Toujours en 1965, on finit par trouver un nom au «Grand Boulevard» qui devient le «boulevard des Seigneurs». Si, de façon générale, il évoque le passage des nombreux seigneurs qui ont été propriétaires de la seigneurie de Terrebonne, les élus cherchaient surtout à honorer le rôle que Joseph Masson a joué dans l’évolution de cette ville.

Le boulevard «des Seigneurs»

Une surprise attend toutefois les élus municipaux puisque le coût réel des travaux dépassera les 600 000 $. Comme on peut le constater, les dépassements de coût ont un certain historique au Québec! Si bien qu’en 1965, la Ville doit procéder à deux règlements d’emprunts totalisant 571 000 $, afin de payer les égouts pluviaux, le pavage, les trottoirs et l’éclairage du boulevard. Mais l’opposition se mobilise. À sa tête, Fabien Chartrand, propriétaire de l’Hôtel Central, rue Saint-Pierre, adversaire du maire Paquin, craint assurément que la venue du boulevard crée une compétition commerciale avec «bas du village». Il a donc plusieurs motivations à son opposition. Le groupe d’opposants parvient à faire tenir un référendum, le 10 juillet 1965, mais les résultats positifs donnent le feu vert aux élus et les travaux vont de l’avant.

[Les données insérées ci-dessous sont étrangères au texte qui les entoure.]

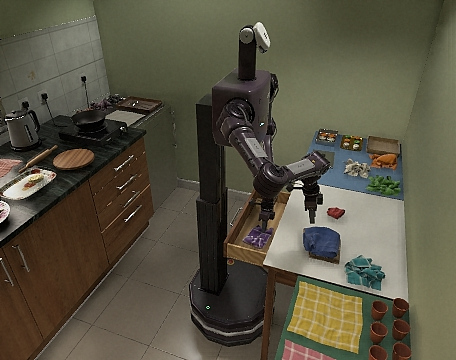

Finalement, le 11 mai 1967, on procède à la cérémonie inaugurale. L’année suivante, l’épicier Ernest Beausoleil, opérant sous la bannière Métro, inaugure le premier marché d’alimentation à grande surface des environs. Quelques autres commerces se joignent à lui, dont la grande pharmacie d’Yves Mathieu, la Régie des Alcools (attendu depuis si longtemps), quelques boutiques et un petit restaurant. Ce fut la pierre de lance de l’artère commerciale. Notons que Beausoleil avait aussi maintenu son épicerie dans le «village». Dans les quelques années qui suivent, l’attrait commercial du boulevard des Seigneurs attire de nombreux autres commerçants du «bas du village», ce qui eut un impact négatif sur ce quartier qui perd progressivement sa vocation. Il tombe donc dans une période latente, jusqu’à l’essor touristique du Vieux-Terrebonne, amorcé au milieu des années 1980.

Sources : Jacques Corbeil et Aimé Despatis — Terrebonne, 110 ans d’histoire du conseil municipal (1853-1963); Terrebonne, 30 ans d’histoire du conseil municipal (1964-1993) et 70 ans de vie municipale de Saint-Louis-de-Terrebonne, 1993.